Beoordeling van de aanslag forensenbelasting door de Rechtbank Zeeland-West-Brabant

In deze uitspraak van de Rechtbank Zeeland-West-Brabant op 15 maart 2024, wordt het beroep van belanghebbende tegen de aanslag forensenbelasting over het jaar 2020 beoordeeld. De heffingsambtenaar van Schouwen-Duiveland had aan belanghebbende een aanslag opgelegd, die door belanghebbende werd betwist. De rechtbank constateert dat belanghebbende in 2020 haar hoofdverblijf buiten de gemeente had, maar dat de vakantiewoning, die zij in eigendom had, meer dan 90 dagen ter beschikking stond. Belanghebbende had de woning in 2017 verkocht en was verhuisd, maar had de woning tot september 2020 te koop aangeboden en deze ook kortstondig verhuurd aan vakantiegangers. De rechtbank oordeelt dat de heffingsambtenaar terecht de aanslag forensenbelasting heeft opgelegd, omdat de woning gedurende het belastingjaar beschikbaar was voor belanghebbende.

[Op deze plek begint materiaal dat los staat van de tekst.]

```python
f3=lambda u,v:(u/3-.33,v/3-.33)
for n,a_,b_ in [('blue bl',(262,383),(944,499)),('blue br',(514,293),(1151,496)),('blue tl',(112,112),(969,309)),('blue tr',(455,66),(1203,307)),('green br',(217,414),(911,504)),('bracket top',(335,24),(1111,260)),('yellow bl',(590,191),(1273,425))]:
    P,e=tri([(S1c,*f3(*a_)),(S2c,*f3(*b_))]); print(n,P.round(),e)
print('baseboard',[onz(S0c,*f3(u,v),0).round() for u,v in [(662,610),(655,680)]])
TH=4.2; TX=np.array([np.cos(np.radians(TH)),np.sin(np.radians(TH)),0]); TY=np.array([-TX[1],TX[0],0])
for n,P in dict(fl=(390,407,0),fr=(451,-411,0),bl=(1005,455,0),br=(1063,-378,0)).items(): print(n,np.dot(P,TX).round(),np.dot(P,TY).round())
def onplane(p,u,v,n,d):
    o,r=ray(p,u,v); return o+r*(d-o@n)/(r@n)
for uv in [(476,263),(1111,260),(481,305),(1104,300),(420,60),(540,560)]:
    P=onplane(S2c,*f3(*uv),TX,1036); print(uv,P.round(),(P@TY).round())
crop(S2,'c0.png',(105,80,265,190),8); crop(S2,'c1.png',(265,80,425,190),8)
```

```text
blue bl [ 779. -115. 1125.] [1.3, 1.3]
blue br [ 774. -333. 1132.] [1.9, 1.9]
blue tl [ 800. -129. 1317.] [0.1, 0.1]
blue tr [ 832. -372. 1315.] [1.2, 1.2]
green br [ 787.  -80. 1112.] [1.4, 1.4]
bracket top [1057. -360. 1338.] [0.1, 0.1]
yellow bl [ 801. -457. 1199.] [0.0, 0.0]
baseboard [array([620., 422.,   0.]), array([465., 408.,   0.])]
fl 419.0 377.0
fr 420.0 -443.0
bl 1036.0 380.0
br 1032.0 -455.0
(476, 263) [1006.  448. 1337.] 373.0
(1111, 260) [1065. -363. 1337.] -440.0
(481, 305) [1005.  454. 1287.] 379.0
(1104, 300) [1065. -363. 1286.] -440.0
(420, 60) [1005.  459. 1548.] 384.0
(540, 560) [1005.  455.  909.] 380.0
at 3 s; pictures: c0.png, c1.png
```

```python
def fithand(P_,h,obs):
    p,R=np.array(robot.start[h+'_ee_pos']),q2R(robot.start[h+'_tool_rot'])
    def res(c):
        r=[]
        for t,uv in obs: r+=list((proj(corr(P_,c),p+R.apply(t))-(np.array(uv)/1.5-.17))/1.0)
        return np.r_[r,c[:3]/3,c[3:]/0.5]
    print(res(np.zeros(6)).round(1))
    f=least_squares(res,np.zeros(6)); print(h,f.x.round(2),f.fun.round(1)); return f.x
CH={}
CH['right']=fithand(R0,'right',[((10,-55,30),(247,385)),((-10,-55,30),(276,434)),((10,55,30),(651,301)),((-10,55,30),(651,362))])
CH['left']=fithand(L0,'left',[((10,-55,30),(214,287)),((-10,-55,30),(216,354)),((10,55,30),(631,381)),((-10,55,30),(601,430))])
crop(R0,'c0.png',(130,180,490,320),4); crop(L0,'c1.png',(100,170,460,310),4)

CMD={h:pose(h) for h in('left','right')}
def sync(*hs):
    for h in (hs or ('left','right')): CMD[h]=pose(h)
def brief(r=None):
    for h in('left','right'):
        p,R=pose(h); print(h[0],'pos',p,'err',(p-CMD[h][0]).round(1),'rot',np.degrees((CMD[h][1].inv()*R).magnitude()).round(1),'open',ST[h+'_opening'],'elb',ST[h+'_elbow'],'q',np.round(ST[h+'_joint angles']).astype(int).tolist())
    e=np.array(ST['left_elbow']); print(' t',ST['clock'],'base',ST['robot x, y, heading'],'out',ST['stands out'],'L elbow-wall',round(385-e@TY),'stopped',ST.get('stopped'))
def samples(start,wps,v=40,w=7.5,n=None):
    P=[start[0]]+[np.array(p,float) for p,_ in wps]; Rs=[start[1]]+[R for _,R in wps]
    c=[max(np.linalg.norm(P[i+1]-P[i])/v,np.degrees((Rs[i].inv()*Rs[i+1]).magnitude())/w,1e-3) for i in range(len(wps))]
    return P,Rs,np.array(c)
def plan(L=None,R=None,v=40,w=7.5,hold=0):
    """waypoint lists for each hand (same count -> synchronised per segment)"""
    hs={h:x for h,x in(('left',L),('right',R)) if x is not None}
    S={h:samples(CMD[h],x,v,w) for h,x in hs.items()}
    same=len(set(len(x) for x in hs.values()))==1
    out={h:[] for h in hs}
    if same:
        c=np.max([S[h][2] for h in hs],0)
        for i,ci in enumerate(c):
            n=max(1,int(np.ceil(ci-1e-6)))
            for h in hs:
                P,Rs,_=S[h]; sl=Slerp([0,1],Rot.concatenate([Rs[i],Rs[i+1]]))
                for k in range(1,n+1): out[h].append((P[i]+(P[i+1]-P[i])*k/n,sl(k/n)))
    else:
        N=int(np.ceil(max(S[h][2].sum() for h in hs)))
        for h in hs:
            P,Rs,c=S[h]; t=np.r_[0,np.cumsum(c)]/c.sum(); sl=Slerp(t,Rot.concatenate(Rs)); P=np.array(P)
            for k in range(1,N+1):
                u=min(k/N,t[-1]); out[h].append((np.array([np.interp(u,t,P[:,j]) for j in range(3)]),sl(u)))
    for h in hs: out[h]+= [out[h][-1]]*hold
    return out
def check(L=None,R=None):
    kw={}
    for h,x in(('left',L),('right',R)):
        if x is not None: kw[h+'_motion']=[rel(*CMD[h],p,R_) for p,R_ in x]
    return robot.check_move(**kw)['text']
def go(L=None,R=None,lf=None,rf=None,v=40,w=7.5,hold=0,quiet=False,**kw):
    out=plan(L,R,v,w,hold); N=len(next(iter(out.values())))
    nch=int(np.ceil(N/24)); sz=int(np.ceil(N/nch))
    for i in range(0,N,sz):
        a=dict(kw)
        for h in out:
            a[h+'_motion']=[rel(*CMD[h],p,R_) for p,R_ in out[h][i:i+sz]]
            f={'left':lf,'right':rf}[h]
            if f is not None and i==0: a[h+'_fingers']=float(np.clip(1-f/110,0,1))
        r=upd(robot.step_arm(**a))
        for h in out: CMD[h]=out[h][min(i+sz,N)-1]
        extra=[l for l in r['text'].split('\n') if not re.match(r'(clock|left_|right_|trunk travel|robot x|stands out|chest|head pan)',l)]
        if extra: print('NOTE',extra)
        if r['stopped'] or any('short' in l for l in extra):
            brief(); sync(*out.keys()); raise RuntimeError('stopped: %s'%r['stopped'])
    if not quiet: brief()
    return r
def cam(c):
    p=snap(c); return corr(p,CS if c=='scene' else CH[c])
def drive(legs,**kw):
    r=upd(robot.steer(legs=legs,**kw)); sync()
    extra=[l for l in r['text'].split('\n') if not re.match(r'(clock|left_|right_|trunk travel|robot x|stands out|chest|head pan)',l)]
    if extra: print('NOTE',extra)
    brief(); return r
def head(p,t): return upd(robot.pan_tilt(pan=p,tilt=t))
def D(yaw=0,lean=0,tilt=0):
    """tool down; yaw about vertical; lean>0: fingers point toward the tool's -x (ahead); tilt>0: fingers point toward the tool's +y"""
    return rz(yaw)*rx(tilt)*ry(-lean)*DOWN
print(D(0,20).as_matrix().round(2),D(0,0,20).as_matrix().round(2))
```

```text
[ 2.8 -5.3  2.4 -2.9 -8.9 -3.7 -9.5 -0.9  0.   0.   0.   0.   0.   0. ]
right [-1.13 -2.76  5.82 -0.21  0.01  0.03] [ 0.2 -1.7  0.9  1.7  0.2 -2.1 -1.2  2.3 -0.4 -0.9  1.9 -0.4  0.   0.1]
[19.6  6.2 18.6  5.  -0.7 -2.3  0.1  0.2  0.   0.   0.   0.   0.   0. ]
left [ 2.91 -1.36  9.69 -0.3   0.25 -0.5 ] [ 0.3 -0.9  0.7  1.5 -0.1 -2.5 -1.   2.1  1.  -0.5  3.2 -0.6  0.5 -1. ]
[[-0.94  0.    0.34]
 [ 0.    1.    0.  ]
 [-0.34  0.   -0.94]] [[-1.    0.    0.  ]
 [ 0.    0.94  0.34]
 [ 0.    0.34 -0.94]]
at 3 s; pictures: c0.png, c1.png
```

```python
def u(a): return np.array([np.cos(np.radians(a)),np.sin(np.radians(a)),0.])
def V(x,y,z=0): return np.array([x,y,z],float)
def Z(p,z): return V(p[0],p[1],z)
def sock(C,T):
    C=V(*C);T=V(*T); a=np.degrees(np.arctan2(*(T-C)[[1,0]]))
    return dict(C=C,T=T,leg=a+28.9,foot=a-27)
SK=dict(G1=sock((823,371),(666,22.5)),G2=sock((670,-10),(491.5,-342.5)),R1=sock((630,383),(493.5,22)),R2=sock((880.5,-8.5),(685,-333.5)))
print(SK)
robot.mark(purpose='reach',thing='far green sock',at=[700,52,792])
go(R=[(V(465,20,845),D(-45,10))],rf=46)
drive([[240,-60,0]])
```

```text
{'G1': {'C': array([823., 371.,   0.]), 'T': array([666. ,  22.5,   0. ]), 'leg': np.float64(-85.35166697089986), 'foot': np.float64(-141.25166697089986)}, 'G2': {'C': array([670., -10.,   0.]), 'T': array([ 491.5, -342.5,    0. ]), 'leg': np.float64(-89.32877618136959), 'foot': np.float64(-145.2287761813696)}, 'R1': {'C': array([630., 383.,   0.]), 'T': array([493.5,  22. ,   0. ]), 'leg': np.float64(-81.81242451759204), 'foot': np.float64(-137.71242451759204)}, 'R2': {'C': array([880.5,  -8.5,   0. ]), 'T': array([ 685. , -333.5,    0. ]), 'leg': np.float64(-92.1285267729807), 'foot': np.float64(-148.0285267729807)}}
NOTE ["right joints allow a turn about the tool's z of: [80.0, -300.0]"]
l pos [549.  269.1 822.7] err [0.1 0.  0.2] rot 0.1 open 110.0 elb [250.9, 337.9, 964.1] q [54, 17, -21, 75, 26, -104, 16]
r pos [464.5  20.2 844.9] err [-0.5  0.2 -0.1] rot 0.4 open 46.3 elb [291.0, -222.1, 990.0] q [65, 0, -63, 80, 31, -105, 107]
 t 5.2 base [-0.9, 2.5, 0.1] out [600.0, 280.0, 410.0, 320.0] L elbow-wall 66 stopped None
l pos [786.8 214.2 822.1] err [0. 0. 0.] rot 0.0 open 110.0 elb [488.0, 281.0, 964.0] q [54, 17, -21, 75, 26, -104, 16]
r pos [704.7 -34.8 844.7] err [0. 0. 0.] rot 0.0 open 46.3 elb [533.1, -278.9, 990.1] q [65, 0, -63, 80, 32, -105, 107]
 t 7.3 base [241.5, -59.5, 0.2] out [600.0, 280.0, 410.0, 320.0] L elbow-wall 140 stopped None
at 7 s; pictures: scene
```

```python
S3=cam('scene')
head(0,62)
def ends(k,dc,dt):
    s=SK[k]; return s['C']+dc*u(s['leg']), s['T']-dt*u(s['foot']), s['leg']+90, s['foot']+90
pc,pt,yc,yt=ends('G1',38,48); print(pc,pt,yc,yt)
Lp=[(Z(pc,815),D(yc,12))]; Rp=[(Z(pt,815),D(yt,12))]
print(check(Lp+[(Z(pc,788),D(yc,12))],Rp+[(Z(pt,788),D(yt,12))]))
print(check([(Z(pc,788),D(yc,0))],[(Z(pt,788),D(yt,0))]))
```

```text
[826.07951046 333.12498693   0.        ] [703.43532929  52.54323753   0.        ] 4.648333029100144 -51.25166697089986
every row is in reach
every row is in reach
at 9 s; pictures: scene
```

Het beroep van belanghebbende wordt ongegrond verklaard, wat betekent dat de aanslag gehandhaafd blijft. De rechtbank wijst erop dat belanghebbende geen griffierecht vergoed krijgt, omdat het beroep ongegrond is.

Uitspraak

RECHTBANK ZEELAND-WEST-BRABANT
Zittingsplaats Middelburg
Belastingrecht
zaaknummer: BRE 21/4237

uitspraak van de enkelvoudige kamer van 15 maart 2024 in de zaak tussen

[belanghebbende] , uit [plaats 1] , belanghebbende,

en

de heffingsambtenaar van Schouwen-Duiveland, de heffingsambtenaar.

Inleiding

1. In deze uitspraak beoordeelt de rechtbank het beroep van belanghebbende tegen de uitspraak op bezwaar van de heffingsambtenaar van 25 augustus 2021.
1.1.
De heffingsambtenaar heeft aan belanghebbende over het jaar 2020 een aanslag forensenbelasting met [aanslagnummer] opgelegd, berekend naar een waarde van € 128.000.
1.2.
De heffingsambtenaar heeft het bezwaar van belanghebbende ongegrond verklaard.
1.3.
De heffingsambtenaar heeft op het beroep gereageerd met een verweerschrift.
1.4.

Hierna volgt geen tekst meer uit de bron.